At the end of the Paradise press conference, Trump was asked point-blank if he believed climate change had a hand in the deadly fires. “No,” he replied bluntly. “I have a strong opinion,” he continued. “I want great climate. We’re going to have that, and we’re going to have forests that are very safe. That’s happening as we speak.”
And that, as they say, is that.
“We need the governor to have [the] National Guard in place in the foothills during high fire danger conditions when there are high winds,” Chico resident Susan Sullivan told Truthout. “They can help with evacuation so the firefighters can fight the fires. If it is impossible to evacuate people, there has to be a safe space for them to gather. And we need sirens in the foothills to alert people, and bullhorns.

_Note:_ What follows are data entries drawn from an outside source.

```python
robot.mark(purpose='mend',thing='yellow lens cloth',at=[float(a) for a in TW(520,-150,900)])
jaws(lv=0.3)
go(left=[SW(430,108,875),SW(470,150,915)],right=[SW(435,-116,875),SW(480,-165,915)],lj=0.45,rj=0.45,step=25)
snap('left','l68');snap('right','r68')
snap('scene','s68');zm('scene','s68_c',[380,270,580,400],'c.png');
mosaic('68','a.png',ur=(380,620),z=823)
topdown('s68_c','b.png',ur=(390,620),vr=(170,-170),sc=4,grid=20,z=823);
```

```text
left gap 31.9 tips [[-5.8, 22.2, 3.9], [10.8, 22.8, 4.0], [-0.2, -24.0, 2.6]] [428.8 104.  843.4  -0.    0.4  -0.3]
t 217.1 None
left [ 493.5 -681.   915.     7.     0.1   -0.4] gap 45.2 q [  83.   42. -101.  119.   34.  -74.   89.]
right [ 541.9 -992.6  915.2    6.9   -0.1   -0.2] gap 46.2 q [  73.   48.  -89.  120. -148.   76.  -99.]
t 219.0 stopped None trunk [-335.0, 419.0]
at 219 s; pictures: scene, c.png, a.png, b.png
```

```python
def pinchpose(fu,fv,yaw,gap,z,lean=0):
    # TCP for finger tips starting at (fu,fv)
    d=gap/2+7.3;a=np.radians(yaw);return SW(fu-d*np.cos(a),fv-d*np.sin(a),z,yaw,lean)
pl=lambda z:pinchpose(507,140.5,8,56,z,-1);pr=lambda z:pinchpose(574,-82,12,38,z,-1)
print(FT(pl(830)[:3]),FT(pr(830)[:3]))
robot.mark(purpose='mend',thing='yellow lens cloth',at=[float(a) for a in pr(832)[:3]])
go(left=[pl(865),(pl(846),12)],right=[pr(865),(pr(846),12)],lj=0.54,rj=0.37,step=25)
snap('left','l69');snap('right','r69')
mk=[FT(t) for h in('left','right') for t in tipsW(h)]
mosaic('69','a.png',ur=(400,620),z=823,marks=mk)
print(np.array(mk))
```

We need lists of people in senior mobile home parks, rest homes and senior group homes, so that the vulnerable are accounted for and helped to evacuate in a timely manner.”
These are but a few of the sensible solutions being offered by those who live with the threat of wildfires every day. When the highest authority in the land disavows one of the core causes of the fires and counsels raking the trees as an answer to this highly complex problem, however, only a single certainty remains: There will be more and larger fires to come, and the price to be paid — in lives, health and property — will continue to rise.